И чудеса, действительно, начались — с того самого мига, как вышла невеста зимняя на высокое крыльцо терема ледяного да как увидела лесных и горных духов, что пришли на ее свадьбу волшебную.
Морозко за руку ее вел, чтобы видели все, какая у него невеста красивая, и смотрел на нее своими колючими голубыми глазами, но был взгляд нежным и добрым. Все испытания Снежка выдержала, через темный лес прошла, на золото и каменья не позарилась, духов злых не испугалась — такой, как она, нигде нет!
Но Снежку тоска взяла, что родных она позвать не может — но улыбалась ей ласково Малахитница, принеся изящный топазовый венец, по которому вился морозный узор и на котором сверкало, словно снег, алмазное крошево. И от этой улыбки таяла тоска, словно лед под солнцем, уходила туманом утренним, рассеивалась.
— Еще свидишься с родней, Танюшка моя тебе поможет, во всем ее слушайся… — шепнула Малахитница, надевая на девушку венец.

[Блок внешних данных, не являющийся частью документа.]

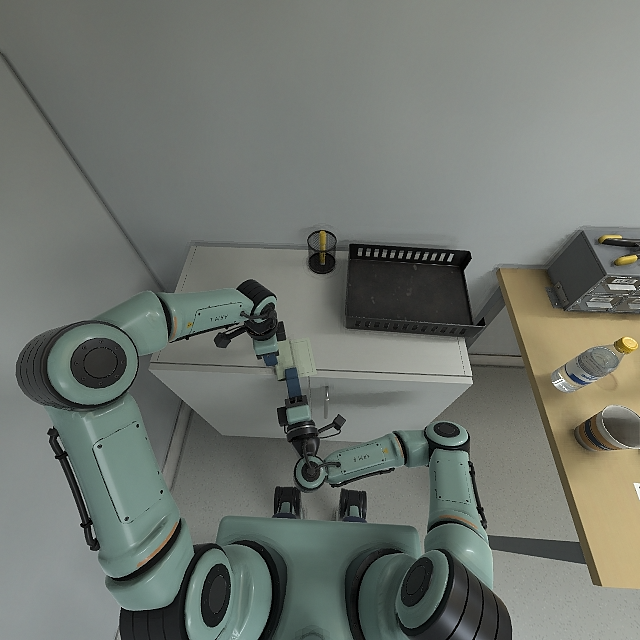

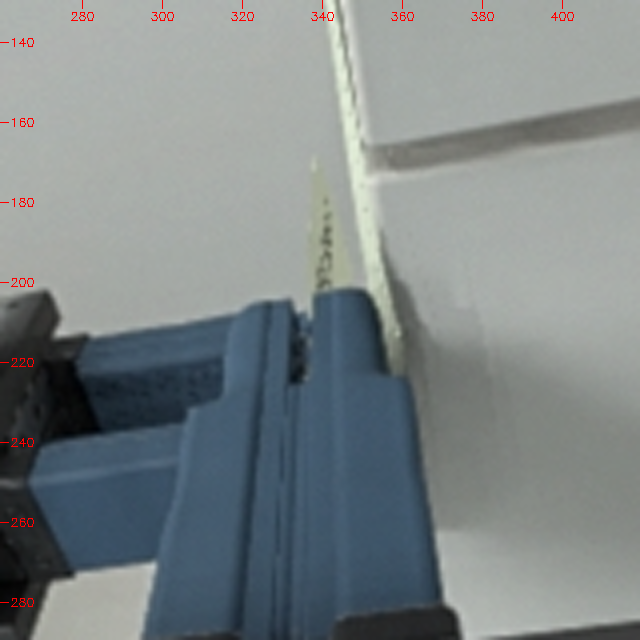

Снежка кивнула смущенно, чувствуя, что краснеет — никогда она прежде такой красоты не носила, никогда каменьев таких не видала даже, разве что в музеях да на выставках. А теперь — в сказке она волшебной! До сих пор не верилось!..
И смеялись радостно Вьюга с Завирухой, что явились к терему вслед за горной девкой каменной. Были это белокосые женщины, закутанные в вуали дивные, на которых искрились серебряные снежинки и вились змейки синие, и длинными юбками гостьи лесные скользили по сугробам, вызывая вихри снежные. И вихри эти кружили возле елей, украшая их белым пухом.

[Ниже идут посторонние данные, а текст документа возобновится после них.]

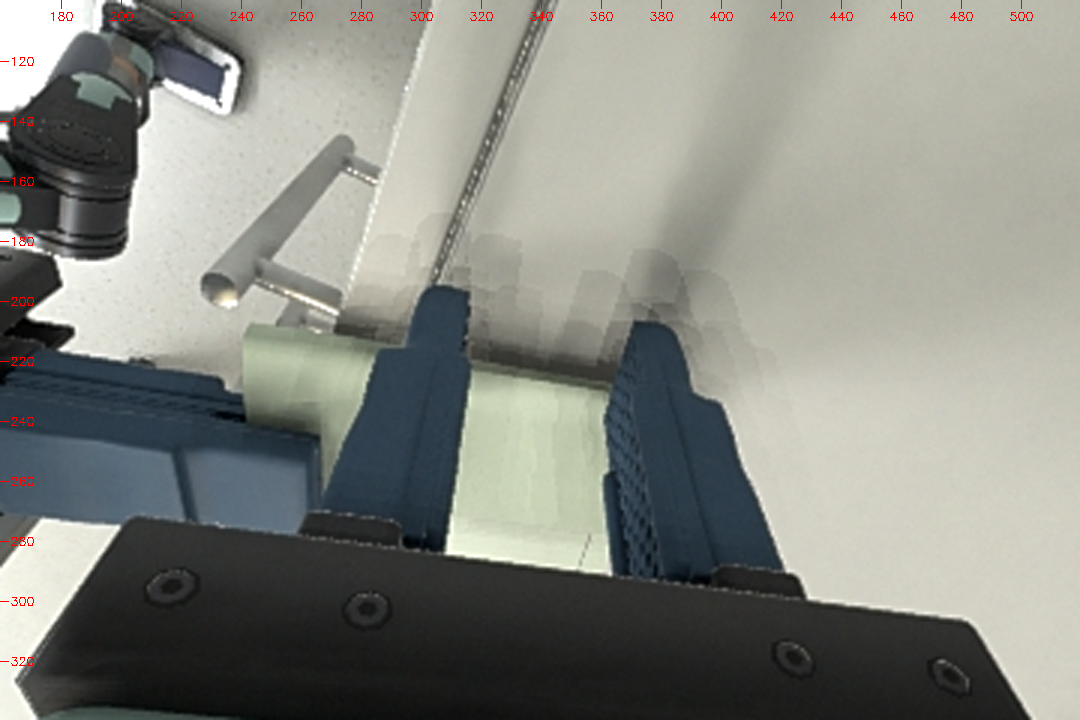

Явилась и ледяная красавица Метелица — шла она важно, со всеми раскланивалась, а за ней медведи в упряжке лари расписные везли — видать, подарки это для молодых. И странно, что не спали звери в своих берлогах, как зимой всем медведям положено — но в зачарованном лесу Синегорья все, что угодно, быть могло, и Снежке казалось, что даже если заговорят звери, то не будет она слишком уж удивлена. Тут же коты вспомнились, которые уговаривали ее не бояться да поверить в сказку зимнюю. Стало немного грустно от разлуки с родней, но попыталась Снежка в этот светлый морозный день не тосковать да не печалиться. Еще свидятся.
…Шла к крыльцу Метелица, и платье ее из кружев и синего переливчатого шелка казалось невесомым, словно дымка над горами и закованной в лед речкой, а волосы локонами серебряными спускались до земли, и перевиты они были жемчугом, а очелье дивное сверкало аметистовыми каменьями.
Таня, горная девушка, как две капли воды на Малахитницу похожая, тоже пришла на свадьбу зимнюю, подарила она невесте клубок волшебный, который может привести в любое время и любое место зачарованного леса, заодно и домой отправить. А про то, как пользоваться им да не заблудиться в сказке, обещала потом рассказать, заглянув в гости на чай с ягодами. А жениху Танюша с благодетельницей своей, девкой каменной, поднесла дивный цветок, вырезанный из прозрачного, как лед хрусталя — и каждая грань его сверкала и искрилась, ловя солнечный янтарный свет, и каждый лепесточек глаз радовал своим изяществом.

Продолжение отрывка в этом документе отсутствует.